Emily and I watched the first couple of innings of Tuesday night’s Mets-Nats tilt somewhat distractedly. First we were down in Dumbo at L&B Spumoni Gardens, a satellite of the classic ur-Brooklyn Sicilian-pizza joint that’s finally open after a long permitting saga. Then we were walking up the hill for home. We’d peeked at SNY, sans sound, during dinner and then switched to Howie as we strolled through Brooklyn Heights.
Somewhere around Cranberry Street a young man turned around as he passed us and asked, “Mets?”
I nodded and he said, “2-0 Nats I think.”
“3-0 now,” I told him, for we’d just heard CJ Abrams double in a run, with the Nats giving the Mets a break by sending Jose Tena home to be thrown out by a good measure. (Off a pitcher who looked less than sharp? With James Wood coming up? Why in the world would you do that?)
“Plenty of time,” I added as our temporary neighbor took in the updated score. “We’ll get ’em.”
“Plenty of time,” he agreed.
And the funny thing is that this wasn’t fannish bravado on either of our parts. I meant it; so did he. It was 3-0, and that wasn’t ideal, but the Mets had eight frames to make up that deficit. Did I know they would do it? Of course not — baseball doesn’t work that way. But I knew they could — and with so much game left, that was sufficient.
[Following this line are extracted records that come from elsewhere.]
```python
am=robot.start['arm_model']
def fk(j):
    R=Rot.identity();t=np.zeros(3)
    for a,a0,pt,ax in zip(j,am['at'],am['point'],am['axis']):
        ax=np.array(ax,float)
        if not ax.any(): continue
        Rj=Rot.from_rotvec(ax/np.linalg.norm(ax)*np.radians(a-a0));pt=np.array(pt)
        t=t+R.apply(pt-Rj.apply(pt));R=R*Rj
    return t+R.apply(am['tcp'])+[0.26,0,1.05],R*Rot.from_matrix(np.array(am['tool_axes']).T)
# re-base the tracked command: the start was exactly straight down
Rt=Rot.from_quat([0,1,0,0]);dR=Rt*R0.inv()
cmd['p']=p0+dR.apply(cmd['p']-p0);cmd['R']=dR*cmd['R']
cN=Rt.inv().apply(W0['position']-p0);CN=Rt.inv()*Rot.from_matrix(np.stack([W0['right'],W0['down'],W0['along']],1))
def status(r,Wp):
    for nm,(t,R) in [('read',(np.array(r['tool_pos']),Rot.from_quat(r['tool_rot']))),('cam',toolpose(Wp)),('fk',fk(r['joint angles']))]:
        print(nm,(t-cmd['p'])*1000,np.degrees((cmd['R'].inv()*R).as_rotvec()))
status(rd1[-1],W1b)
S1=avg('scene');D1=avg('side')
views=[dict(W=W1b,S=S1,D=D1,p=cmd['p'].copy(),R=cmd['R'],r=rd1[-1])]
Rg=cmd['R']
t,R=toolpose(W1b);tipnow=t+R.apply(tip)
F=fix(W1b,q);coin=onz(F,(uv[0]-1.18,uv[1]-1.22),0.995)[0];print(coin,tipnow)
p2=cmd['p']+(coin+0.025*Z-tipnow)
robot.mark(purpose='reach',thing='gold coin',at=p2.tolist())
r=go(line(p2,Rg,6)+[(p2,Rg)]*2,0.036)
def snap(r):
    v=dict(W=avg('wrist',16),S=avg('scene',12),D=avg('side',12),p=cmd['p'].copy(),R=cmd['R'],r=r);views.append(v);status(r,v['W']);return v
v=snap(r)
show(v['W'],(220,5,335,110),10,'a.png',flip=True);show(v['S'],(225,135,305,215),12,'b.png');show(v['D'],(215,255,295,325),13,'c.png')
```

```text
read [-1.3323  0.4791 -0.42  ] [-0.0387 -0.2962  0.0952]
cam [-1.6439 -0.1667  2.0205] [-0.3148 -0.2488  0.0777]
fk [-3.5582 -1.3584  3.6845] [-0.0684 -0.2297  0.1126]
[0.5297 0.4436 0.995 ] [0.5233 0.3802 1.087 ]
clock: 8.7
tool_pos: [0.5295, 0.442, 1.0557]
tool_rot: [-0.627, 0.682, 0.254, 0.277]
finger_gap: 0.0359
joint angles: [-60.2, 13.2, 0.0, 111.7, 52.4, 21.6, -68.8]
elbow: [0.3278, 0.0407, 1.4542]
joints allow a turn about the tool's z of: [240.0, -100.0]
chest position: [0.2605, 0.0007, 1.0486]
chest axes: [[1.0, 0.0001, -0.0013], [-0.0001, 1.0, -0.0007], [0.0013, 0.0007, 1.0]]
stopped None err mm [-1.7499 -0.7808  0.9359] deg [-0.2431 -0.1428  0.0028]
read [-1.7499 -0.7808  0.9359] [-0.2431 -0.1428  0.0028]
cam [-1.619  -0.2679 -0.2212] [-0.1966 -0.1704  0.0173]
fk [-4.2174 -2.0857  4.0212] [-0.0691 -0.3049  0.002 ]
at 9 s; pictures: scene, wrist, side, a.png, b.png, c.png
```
These are strange days, when Mets fans are reflexively confident, even bordering on serene. I could get used to it.
Griffin Canning never looked particularly sharp, but he hung around into the sixth; meanwhile the Mets cut that three-run deficit to two and then one before it edged up to two again, courtesy of an Abrams homer hit too high for Brandon Nimmo to pluck from the sky. The Mets looked frustrated by MacKenzie Gore, who used a sharp curveball as a putaway pitch. But they got into the Nats bullpen while Jose Butto and Jose Castillo and newcomer Justin Garza held the fort.
In the eighth, the Nats got a little unlucky. Starling Marte doesn’t always turn in the most dogged ABs, but he refused to chase against Jose Ferrer‘s sinker and worked out a walk. Juan Soto then smoked a slider to right with a lot of English. Robert Hassell III could have played it on a hop but thought he could catch it. Instead it wound up behind him, scoring Marte and sending Soto to second. (Soto would have been on third but didn’t run hard out of the box, something I thought we’d sorted out.)
The Nats called on closer Kyle Finnegan, whose second pitch was a splitter at the bottom of the strike zone that Pete Alonso somehow sliced into left, past Wood. Soto scored; coming into second with the ball already there, Alonso tried the same switch-hands okie-doke that worked in Colorado … which actually worked again, at least until the Polar Bear came off the base and was tagged out.
Still, the Mets had tied it. Edwin Diaz worked a spotless top of the ninth, Finnegan recovered to do the same in his half-inning, and it was time for a little Manfredball.
The Nats got off on the right foot in the tenth before a ball was even put in play, as the speedy Abrams was their ghost runner. Wood moved him to third, but then Reed Garrett erased Nathaniel Lowe on three pitches and got Andres Chaparro to fly out to Nimmo.
It was the Mets’ turn, and if you came back a little late from the john you missed the whole thing: Jeff McNeil smacked the first pitch over the infield to score Luisangel Acuna, with poor Cole Henry getting the loss in appearance that maybe lasted nine seconds and McNeil grappling Steve Gelbs to ensure they both got a victory bath from the cooler.
“This is a thing now?” asked an amused-because-he-has-to-be Gelbs, with McNeil informing him that yeah, it’s a thing.
Plenty of time, we’ll get ’em.
Strange days, but maybe it’s a thing now.
Say what you want about the evil Manfred Man, but you have to appreciate the efficiency of 1 pitch, Mets win.
Gelbs is just soaking in that attention, and he loves to make himself the story.
Though I am surprised, and saddened to admit, he is pretty good on the post-game when taking over for Gary Apple.
That’s what Gelbs is good at. If he’s the heir apparent to Gary Cohen, we’re in a lot of trouble. He’s really not a competent play-by-play announcer. On the other hand, who else would it be unless they hire from outside?
Funny thing is, I kept saying to myself, ok, they were due to lose one at home sooner or later. Which makes the ending that much sweeter.
This year has definitely been an adjustment for this Mets fan. Maybe that other shoe just won’t drop this year. Wouldn’t that be nice.
Yes, wouldn’t it be nice.
God only knows where we’d be without Pete.
The confidence is telling people I think I will be happy if they go 7-3 in the 10 games against the Braves and Phillies.